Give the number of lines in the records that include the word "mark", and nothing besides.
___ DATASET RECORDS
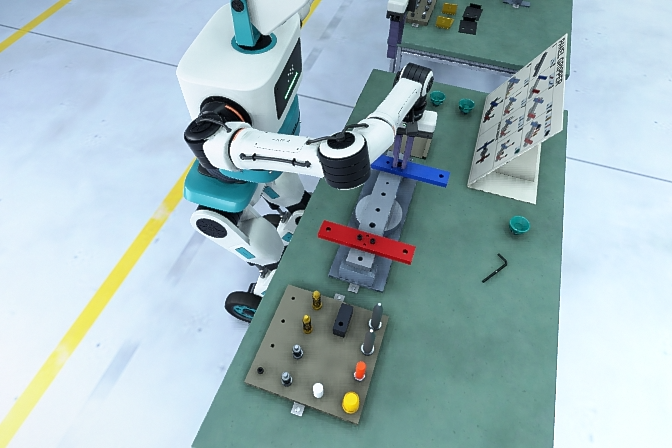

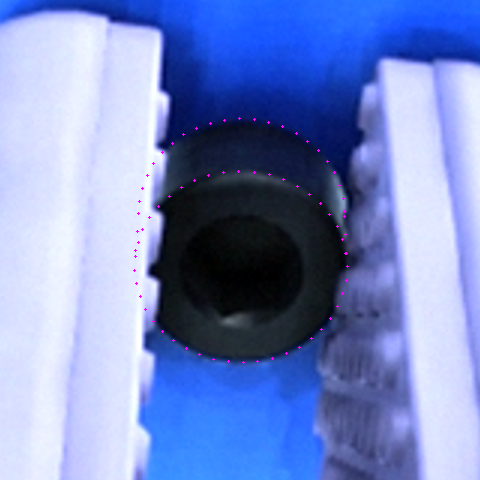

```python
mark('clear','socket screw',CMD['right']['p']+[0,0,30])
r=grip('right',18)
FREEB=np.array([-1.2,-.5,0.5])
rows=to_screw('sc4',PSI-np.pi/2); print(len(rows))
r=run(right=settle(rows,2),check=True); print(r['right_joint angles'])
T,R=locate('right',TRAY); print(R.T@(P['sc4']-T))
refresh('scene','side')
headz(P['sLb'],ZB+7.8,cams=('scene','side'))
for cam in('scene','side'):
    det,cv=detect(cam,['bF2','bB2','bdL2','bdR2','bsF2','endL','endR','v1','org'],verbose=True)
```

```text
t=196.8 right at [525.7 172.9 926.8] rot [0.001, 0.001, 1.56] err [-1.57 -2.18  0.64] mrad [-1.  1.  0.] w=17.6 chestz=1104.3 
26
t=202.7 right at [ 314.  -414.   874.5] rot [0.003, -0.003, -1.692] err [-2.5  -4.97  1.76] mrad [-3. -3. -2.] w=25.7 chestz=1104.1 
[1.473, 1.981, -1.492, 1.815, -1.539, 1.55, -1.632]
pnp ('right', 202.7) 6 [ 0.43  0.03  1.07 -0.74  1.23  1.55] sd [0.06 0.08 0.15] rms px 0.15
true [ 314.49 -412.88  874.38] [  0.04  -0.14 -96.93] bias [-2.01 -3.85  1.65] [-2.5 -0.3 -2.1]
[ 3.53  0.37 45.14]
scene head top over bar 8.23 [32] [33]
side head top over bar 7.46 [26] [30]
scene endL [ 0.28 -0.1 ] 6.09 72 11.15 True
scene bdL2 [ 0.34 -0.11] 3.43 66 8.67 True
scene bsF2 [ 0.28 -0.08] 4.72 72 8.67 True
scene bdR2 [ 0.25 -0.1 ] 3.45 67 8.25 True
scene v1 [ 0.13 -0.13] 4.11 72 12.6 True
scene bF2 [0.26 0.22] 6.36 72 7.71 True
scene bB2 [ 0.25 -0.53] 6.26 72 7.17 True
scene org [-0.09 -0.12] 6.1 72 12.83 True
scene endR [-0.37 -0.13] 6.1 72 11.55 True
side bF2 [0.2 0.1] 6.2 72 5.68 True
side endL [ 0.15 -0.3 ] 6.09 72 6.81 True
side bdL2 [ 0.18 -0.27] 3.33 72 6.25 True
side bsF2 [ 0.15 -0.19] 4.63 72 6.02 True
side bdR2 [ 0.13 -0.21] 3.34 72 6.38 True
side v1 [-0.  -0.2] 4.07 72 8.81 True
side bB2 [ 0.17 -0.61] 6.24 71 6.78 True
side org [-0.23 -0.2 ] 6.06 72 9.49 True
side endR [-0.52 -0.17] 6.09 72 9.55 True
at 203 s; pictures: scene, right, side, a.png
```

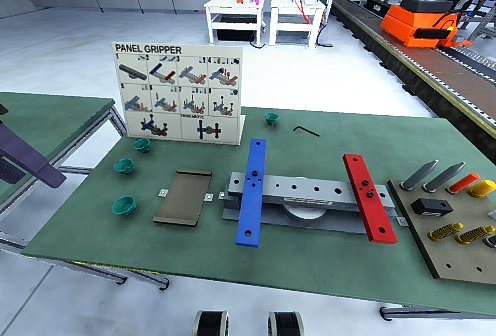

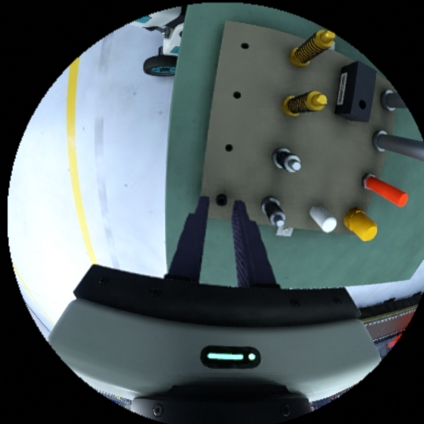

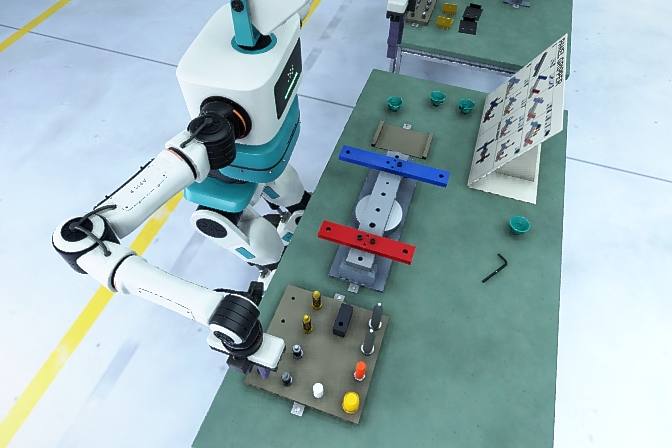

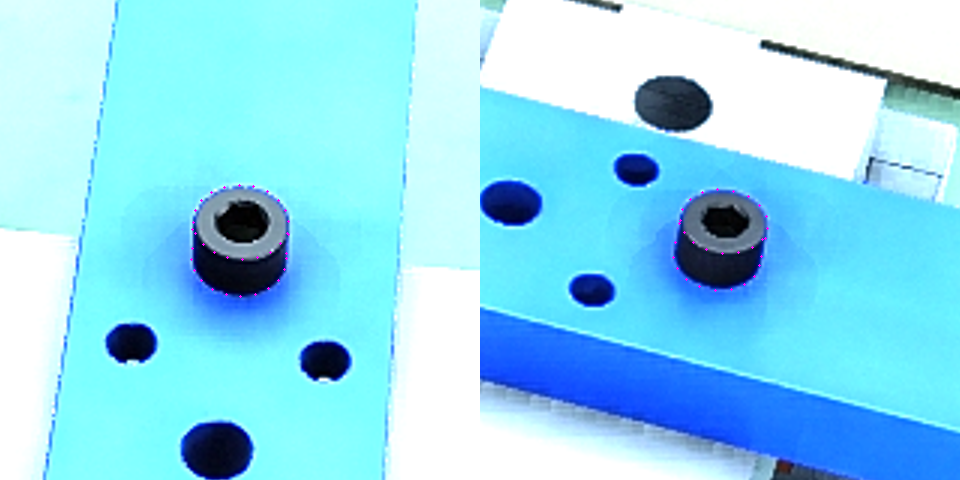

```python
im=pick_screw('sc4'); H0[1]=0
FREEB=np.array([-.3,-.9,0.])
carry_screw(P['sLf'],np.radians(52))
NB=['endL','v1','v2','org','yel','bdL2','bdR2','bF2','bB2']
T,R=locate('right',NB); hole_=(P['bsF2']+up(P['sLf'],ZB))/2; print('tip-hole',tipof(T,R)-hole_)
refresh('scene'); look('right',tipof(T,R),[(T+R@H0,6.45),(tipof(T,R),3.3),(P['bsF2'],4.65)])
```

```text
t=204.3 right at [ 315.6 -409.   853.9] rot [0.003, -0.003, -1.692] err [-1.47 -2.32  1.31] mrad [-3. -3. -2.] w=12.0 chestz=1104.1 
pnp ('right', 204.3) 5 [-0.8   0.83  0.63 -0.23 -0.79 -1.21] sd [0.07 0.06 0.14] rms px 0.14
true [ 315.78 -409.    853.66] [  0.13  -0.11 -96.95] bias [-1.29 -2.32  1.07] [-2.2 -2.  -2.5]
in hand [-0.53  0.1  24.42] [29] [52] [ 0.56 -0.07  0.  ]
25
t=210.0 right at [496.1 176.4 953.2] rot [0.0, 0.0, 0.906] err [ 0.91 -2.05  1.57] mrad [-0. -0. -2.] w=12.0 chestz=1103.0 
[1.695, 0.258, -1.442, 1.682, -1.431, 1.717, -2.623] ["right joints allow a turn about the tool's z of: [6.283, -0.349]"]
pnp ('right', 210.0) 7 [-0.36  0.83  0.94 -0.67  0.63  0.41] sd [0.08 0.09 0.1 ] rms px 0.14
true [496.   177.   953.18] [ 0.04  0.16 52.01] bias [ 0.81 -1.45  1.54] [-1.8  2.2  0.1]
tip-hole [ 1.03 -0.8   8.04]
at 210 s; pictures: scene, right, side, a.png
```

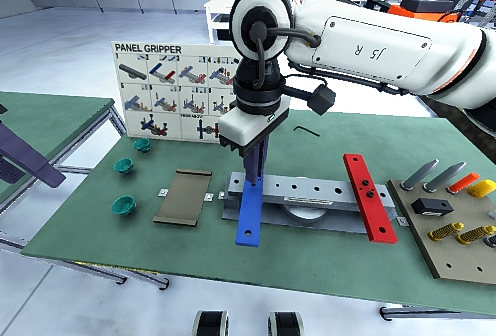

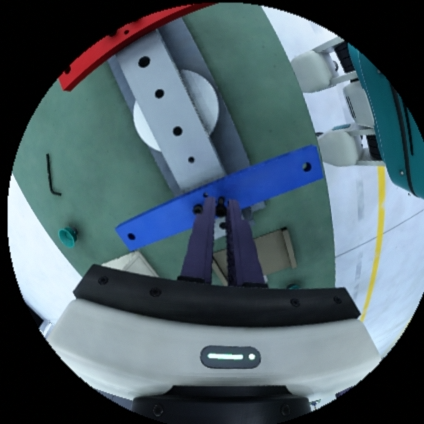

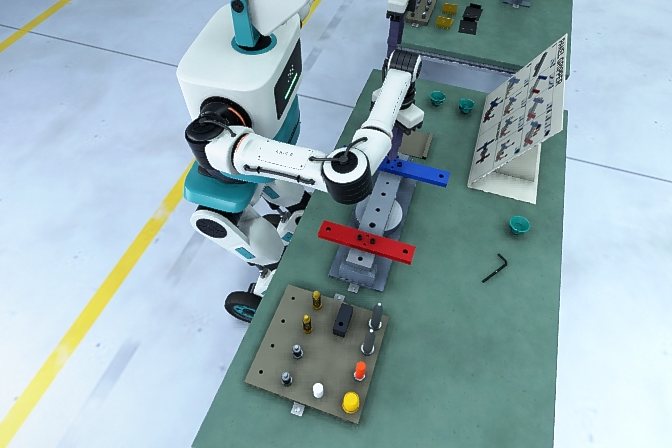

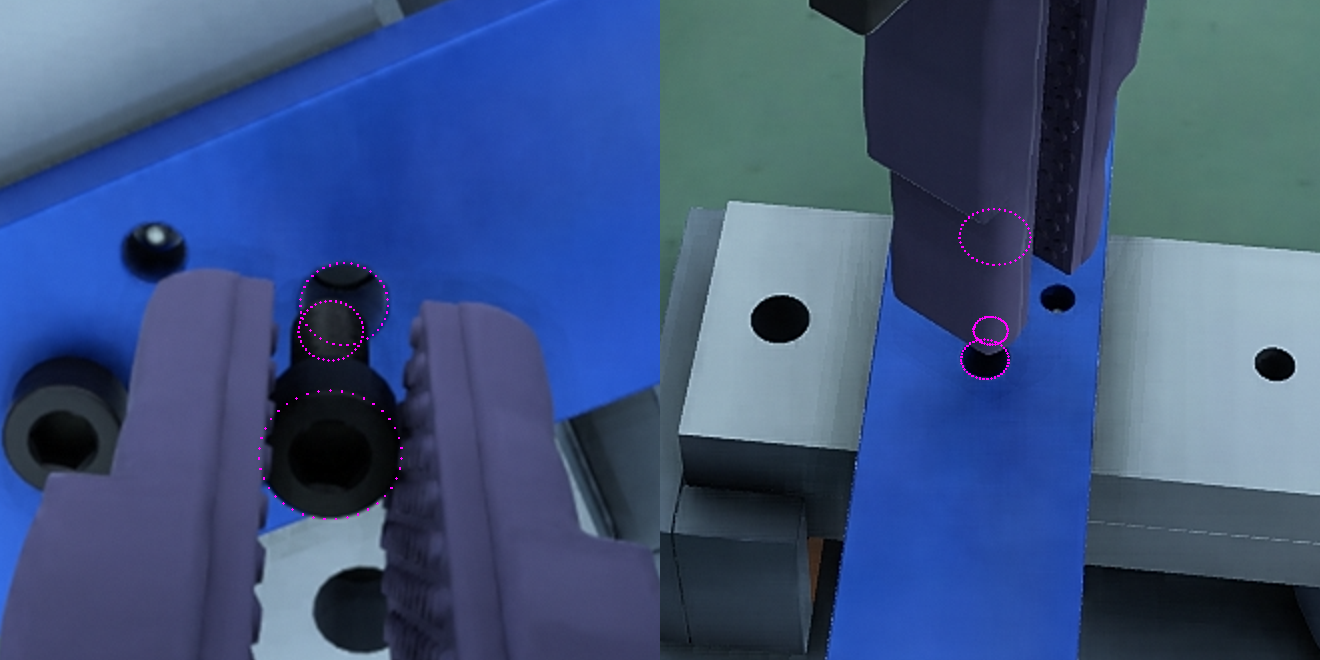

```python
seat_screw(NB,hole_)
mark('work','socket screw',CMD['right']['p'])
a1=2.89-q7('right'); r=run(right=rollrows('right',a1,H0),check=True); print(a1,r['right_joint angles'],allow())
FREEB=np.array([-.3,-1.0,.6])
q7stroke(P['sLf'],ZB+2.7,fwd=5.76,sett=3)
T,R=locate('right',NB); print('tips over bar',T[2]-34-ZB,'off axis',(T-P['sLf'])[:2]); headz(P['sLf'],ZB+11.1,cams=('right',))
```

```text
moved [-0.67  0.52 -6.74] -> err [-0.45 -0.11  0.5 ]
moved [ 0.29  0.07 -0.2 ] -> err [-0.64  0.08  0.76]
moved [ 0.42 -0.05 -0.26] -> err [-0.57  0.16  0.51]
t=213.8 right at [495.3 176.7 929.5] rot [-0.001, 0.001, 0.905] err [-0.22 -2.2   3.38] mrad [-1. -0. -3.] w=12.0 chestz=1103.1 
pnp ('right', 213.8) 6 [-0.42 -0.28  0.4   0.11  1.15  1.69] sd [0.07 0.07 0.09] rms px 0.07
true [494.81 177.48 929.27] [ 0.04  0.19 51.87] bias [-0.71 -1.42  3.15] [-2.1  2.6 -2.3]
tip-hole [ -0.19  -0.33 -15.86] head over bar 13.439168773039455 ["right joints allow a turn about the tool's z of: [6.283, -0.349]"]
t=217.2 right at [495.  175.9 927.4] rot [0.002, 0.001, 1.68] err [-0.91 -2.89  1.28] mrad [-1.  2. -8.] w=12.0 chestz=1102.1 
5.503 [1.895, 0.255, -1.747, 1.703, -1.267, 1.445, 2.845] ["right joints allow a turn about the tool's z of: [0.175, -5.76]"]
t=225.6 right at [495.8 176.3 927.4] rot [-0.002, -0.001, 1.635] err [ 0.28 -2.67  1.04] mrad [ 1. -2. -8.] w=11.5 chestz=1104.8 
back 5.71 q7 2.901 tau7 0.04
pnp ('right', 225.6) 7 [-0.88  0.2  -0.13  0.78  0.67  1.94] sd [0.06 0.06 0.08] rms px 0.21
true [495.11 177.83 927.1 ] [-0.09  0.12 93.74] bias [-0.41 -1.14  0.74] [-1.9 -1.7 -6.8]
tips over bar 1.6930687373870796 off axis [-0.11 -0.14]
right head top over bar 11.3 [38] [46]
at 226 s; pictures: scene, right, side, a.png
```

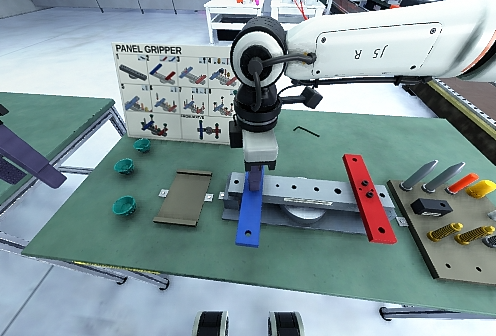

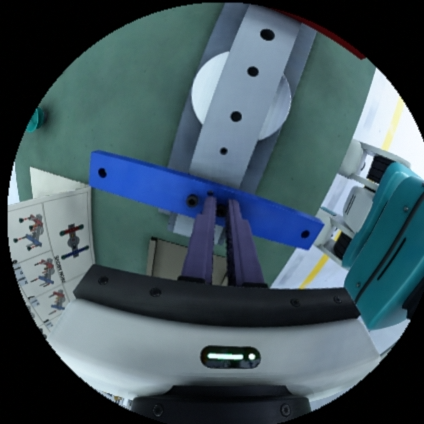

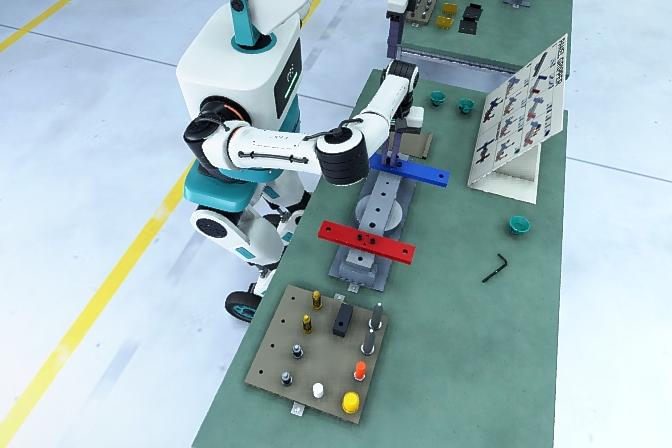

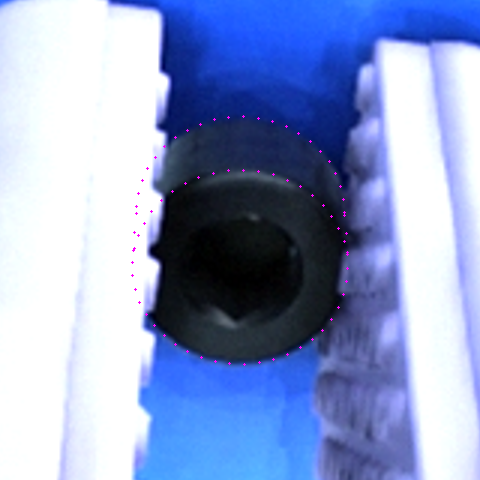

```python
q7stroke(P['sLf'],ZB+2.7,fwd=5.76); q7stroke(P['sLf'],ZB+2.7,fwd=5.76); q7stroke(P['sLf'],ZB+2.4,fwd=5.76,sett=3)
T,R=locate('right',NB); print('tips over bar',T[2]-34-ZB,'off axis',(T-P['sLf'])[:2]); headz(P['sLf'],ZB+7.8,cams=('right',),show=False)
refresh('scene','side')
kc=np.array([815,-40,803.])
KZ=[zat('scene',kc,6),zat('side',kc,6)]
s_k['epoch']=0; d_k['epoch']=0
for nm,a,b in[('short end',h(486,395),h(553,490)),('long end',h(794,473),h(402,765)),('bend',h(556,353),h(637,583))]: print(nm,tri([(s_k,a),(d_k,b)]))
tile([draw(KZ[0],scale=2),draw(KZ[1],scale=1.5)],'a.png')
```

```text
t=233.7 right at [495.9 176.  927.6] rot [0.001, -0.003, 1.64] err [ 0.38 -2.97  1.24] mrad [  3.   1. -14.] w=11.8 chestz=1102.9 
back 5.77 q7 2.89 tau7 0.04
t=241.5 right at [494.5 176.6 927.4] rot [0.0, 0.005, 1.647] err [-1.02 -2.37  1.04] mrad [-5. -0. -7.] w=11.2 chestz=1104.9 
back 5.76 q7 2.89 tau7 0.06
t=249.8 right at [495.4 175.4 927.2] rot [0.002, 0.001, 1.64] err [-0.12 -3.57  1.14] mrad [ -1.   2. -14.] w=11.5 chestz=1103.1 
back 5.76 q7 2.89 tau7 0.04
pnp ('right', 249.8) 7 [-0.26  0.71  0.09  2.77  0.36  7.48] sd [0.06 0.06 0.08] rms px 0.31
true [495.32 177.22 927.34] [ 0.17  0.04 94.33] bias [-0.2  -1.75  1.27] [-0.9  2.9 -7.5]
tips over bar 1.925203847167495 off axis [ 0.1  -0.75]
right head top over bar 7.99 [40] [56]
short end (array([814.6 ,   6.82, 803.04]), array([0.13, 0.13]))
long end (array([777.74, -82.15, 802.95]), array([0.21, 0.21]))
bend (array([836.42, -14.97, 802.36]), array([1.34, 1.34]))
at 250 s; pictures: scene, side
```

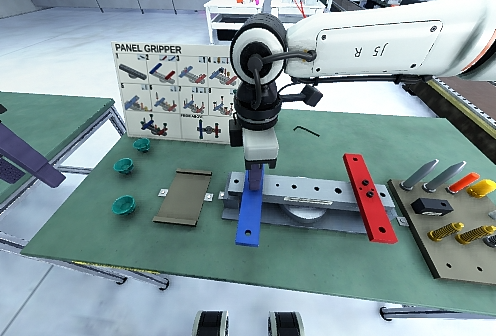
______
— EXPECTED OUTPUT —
2